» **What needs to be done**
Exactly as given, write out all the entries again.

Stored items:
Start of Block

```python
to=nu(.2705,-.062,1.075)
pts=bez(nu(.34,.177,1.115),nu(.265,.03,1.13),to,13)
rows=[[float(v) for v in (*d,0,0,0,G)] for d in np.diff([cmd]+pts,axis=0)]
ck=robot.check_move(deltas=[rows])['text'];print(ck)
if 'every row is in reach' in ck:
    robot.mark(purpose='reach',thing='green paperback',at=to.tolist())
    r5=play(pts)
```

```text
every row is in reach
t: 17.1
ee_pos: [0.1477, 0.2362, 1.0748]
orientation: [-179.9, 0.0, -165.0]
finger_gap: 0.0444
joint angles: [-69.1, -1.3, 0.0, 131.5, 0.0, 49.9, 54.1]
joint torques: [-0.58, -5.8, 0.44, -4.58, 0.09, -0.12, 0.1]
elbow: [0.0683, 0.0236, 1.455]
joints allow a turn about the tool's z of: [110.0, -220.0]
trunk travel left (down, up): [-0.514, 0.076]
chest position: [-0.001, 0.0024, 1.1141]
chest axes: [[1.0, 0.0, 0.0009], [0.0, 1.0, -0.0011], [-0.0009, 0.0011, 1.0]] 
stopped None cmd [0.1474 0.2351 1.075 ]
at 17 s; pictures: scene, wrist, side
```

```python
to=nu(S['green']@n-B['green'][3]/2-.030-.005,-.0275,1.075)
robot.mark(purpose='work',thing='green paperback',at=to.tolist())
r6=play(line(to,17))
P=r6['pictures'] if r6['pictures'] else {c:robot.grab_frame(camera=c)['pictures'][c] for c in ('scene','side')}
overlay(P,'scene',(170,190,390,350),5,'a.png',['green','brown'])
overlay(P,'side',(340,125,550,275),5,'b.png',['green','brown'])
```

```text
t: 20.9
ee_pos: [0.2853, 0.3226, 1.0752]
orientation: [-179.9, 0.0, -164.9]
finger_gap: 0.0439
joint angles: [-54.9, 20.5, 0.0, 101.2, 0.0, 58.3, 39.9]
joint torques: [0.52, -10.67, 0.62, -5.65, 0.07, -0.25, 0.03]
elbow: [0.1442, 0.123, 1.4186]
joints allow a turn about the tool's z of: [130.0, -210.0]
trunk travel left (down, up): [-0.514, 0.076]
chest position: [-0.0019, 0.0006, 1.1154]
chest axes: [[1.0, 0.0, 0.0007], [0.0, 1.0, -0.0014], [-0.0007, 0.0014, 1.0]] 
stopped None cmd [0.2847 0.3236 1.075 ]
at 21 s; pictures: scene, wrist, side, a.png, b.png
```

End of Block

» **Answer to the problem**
```python
to=nu(.2705,-.062,1.075)
pts=bez(nu(.34,.177,1.115),nu(.265,.03,1.13),to,13)
rows=[[float(v) for v in (*d,0,0,0,G)] for d in np.diff([cmd]+pts,axis=0)]
ck=robot.check_move(deltas=[rows])['text'];print(ck)
if 'every row is in reach' in ck:
    robot.mark(purpose='reach',thing='green paperback',at=to.tolist())
    r5=play(pts)
```

```text
every row is in reach
t: 17.1
ee_pos: [0.1477, 0.2362, 1.0748]
orientation: [-179.9, 0.0, -165.0]
finger_gap: 0.0444
joint angles: [-69.1, -1.3, 0.0, 131.5, 0.0, 49.9, 54.1]
joint torques: [-0.58, -5.8, 0.44, -4.58, 0.09, -0.12, 0.1]
elbow: [0.0683, 0.0236, 1.455]
joints allow a turn about the tool's z of: [110.0, -220.0]
trunk travel left (down, up): [-0.514, 0.076]
chest position: [-0.001, 0.0024, 1.1141]
chest axes: [[1.0, 0.0, 0.0009], [0.0, 1.0, -0.0011], [-0.0009, 0.0011, 1.0]] 
stopped None cmd [0.1474 0.2351 1.075 ]
at 17 s; pictures: scene, wrist, side
```

```python
to=nu(S['green']@n-B['green'][3]/2-.030-.005,-.0275,1.075)
robot.mark(purpose='work',thing='green paperback',at=to.tolist())
r6=play(line(to,17))
P=r6['pictures'] if r6['pictures'] else {c:robot.grab_frame(camera=c)['pictures'][c] for c in ('scene','side')}
overlay(P,'scene',(170,190,390,350),5,'a.png',['green','brown'])
overlay(P,'side',(340,125,550,275),5,'b.png',['green','brown'])
```

```text
t: 20.9
ee_pos: [0.2853, 0.3226, 1.0752]
orientation: [-179.9, 0.0, -164.9]
finger_gap: 0.0439
joint angles: [-54.9, 20.5, 0.0, 101.2, 0.0, 58.3, 39.9]
joint torques: [0.52, -10.67, 0.62, -5.65, 0.07, -0.25, 0.03]
elbow: [0.1442, 0.123, 1.4186]
joints allow a turn about the tool's z of: [130.0, -210.0]
trunk travel left (down, up): [-0.514, 0.076]
chest position: [-0.0019, 0.0006, 1.1154]
chest axes: [[1.0, 0.0, 0.0007], [0.0, 1.0, -0.0014], [-0.0007, 0.0014, 1.0]] 
stopped None cmd [0.2847 0.3236 1.075 ]
at 21 s; pictures: scene, wrist, side, a.png, b.png
```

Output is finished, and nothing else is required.